Ma quando arriva la fine di gennaio, periodo di scrutinii intermedi, scoppia la seconda bomba: il ministro Gelmini annuncia che il voto in condotta farà media. Cioè conterà per l’ammissione all’esame di maturità e per l’assegnazione del credito formativo. È un misura presa perché si deve tornare a «una scuola del rigore», dice lei; ma naturalmente tutti coloro che a scuola ci stanno e ci lavorano sanno benissimo che l’effetto sarà l’esatto contrario: il voto di condotta, attribuito secondo criteri che nessuno ha mai fornito, alzerà la media alla quasi totalità degli studenti, perché normalmente è un 8, più raramente un 7, quasi un mai un 6… Si sarà più facilmente ammessi all’esame di maturità; si otterranno più crediti formativi senza studiare nemmeno una pagina in più. Anzi, a ben vedere, studiando di meno.
Comincia a serpeggiare la sensazione che il ministro Gelmini non abbia affatto le idee chiare, insomma. E la sensazione diventa certezza poche settimane dopo: il 2 marzo tutti i quotidiani on line hanno lo stesso identico strillo in homepage: è una pioggia di cinque in condotta. Poi, uno dà un’occhiata appena un po’ più attenta ai numeri e si rende conto che non c’è nessuna pioggia, in realtà; solo qualche goccia sparuta che non sa nemmeno se cadere davvero. Perché il 5 in condotta riguarda appena l’1,2 per cento degli studenti; e solo per lo 0,3% degli studenti italiani è un voto che abbassa la media. Al restante 0,9% la alza pure: perché sarebbero bocciati comunque, perché hanno pagelle piene di 3 e di 4 in tutte le materie.
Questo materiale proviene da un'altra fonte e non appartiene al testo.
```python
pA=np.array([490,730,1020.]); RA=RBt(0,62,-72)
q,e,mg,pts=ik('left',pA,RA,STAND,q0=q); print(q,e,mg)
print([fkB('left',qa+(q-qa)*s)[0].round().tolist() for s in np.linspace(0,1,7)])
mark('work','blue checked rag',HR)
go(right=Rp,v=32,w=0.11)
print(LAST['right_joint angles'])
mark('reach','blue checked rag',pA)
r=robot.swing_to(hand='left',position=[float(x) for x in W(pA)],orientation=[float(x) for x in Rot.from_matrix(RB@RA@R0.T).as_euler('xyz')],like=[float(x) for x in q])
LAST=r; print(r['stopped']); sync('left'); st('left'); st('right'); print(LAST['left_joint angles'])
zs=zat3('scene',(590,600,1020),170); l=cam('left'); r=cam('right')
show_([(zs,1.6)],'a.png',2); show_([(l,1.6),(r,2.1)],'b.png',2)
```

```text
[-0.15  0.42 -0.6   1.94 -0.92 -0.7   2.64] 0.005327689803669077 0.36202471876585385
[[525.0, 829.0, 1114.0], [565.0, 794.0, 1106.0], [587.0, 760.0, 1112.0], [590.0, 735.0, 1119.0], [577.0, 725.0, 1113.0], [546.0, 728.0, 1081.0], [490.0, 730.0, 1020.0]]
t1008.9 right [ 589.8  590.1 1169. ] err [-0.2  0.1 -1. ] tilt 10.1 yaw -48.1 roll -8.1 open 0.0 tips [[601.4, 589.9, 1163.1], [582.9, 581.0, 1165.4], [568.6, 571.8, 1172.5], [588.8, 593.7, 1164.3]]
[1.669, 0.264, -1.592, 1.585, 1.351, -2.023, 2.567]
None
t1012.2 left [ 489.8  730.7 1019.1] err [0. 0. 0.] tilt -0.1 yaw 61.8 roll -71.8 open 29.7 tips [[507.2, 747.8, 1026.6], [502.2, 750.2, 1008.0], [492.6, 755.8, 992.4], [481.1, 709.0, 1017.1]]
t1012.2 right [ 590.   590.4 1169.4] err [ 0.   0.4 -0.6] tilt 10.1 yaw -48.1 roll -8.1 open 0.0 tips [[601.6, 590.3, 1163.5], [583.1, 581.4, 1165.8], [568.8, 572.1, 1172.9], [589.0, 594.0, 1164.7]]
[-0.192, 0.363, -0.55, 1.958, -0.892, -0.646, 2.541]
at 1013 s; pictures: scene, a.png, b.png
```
Ma è solo il primo quadrimestre e i numeri cambieranno.
C’è invece un altro dato che salta subito agli occhi, quel 2 marzo: ed è che il 72% degli studenti della scuola superiore italiana ha una o più insufficienze nelle discipline di studio. Si tratta di una percentuale che dovrebbe fare impallidire tutti, al ministero e fuori: ma in realtà non impallidisce nessuno, e tutti continuano a scrivere e a parlare del solo voto in condotta. E non impallidisce nemmeno il ministro Gelmini, probabilmente. La quale, anzi, attende solo pochi giorni per diramare la bozza (finalmente) del regolamento attuativo per la valutazione degli studenti: e la novità è sconcertante. Non sarà ammesso all’Esame di Stato nessuno di coloro che avrà anche solo un’insufficienza in una qualsiasi disciplina. Il 19 marzo il ministro Gelmini rilascia il suo atteso commento alla stampa:
Obbiettivo delle scelte del governo è quello di raggiungere “maggior rigore nella valutazione degli apprendimenti, oltre che severità e disciplina nella valutazione dei comportamenti”, spiega il ministro che ritiene indispensabili tali elementi “per formare cittadini che domani siano consapevoli dei propri diritti e dei propri doveri”.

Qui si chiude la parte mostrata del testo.